As the organoids grew, they began to develop the same defects seen in the brains of people with Timothy.
Next, the researchers injected the antisense drug into the rats’ nervous systems.
“Within a few days, we will start relieving or repairing all the deficiencies that we have observed over the years,” Pasca says.
The neurons in the organoids grew larger and formed more connections. The cells also migrated normally and showed electrical activity, indicating that the calcium signaling system was functioning properly.
From rats to humans?
Pasca’s lab hopes to test the antisense drug in patients with Timothy syndrome in the next few years.
We are also studying how calcium signaling, a cellular process affected in Timothy syndrome, plays a role in more common conditions such as schizophrenia, bipolar disorder, and autism spectrum disorders. ing.
Meanwhile, scientists are working to develop antisense drugs for other rare genetic diseases that affect brain development.These include: angelman syndrome and Dravet syndrome.
Antisense drug for spinal muscular atrophy, a genetic disease that affects muscle strength approved Approved by the Food and Drug Administration in 2016.
All of these symptoms are caused by mutations in a single gene.
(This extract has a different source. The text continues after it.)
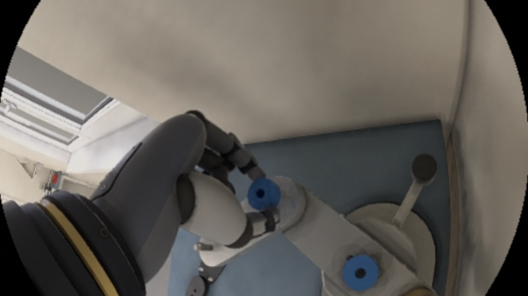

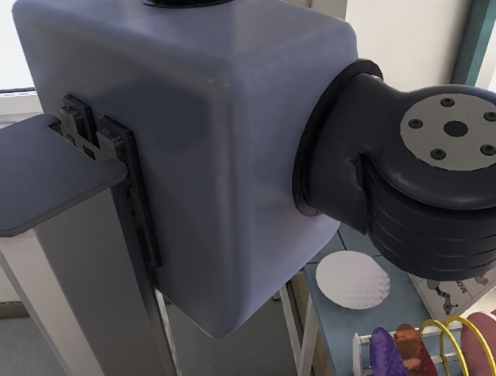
Developing antisense treatments for conditions that involve multiple genes, such as most autism, schizophrenia and epilepsy, is likely to be much more difficult, Zoghbi says.
Still, she says there is reason to believe that scientists are now closer to a treatment strategy for these diseases.
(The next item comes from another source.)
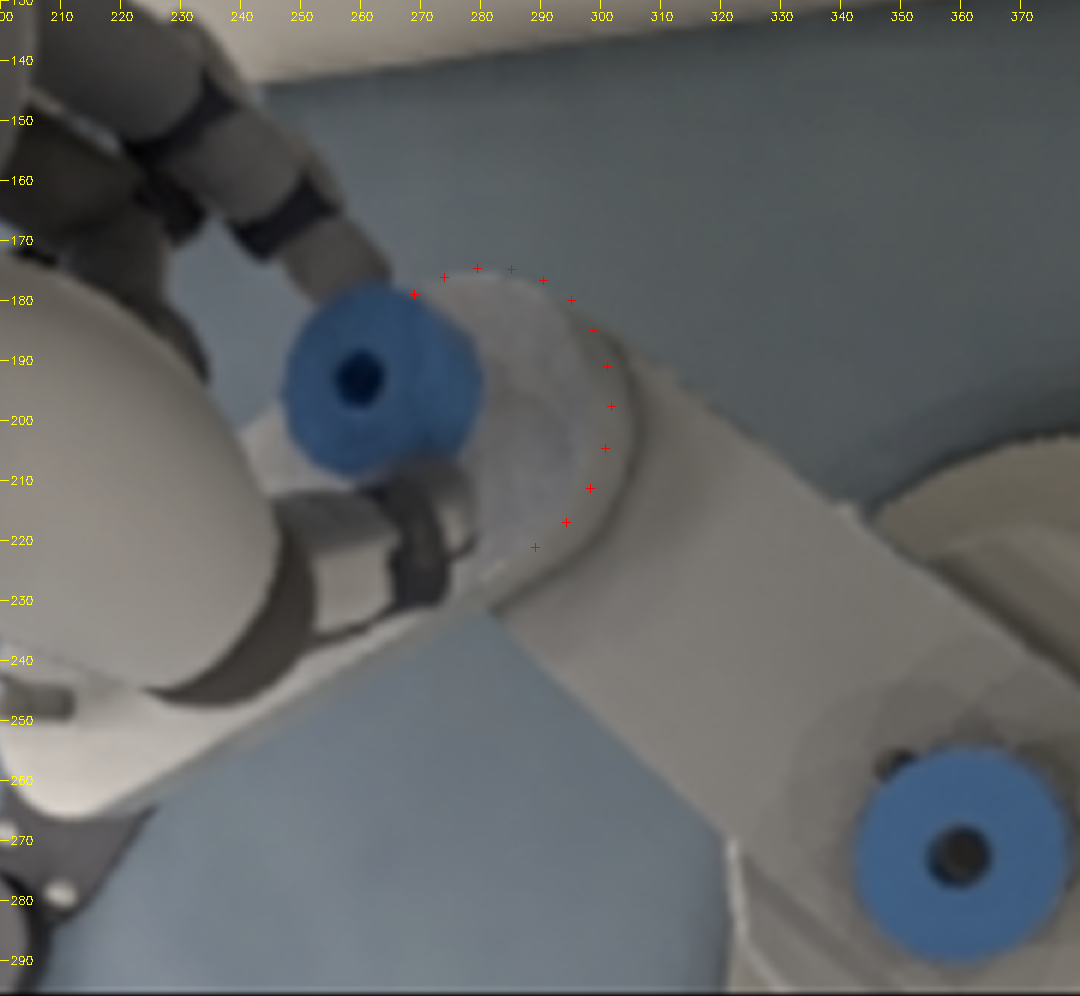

In 1985, Zoghbi left his practice as a pediatric neurologist to conduct research because he had “nothing to offer” patients with serious genetic disorders, including: rett syndrome and spinocerebellar ataxia. “We didn’t know the cause of the disease,” she says.
Scientists now understand the genetic changes that cause hundreds of childhood conditions and have begun to develop treatments for some diseases, such as Timothy syndrome.
“It’s a dream come true for me,” Zogbi says.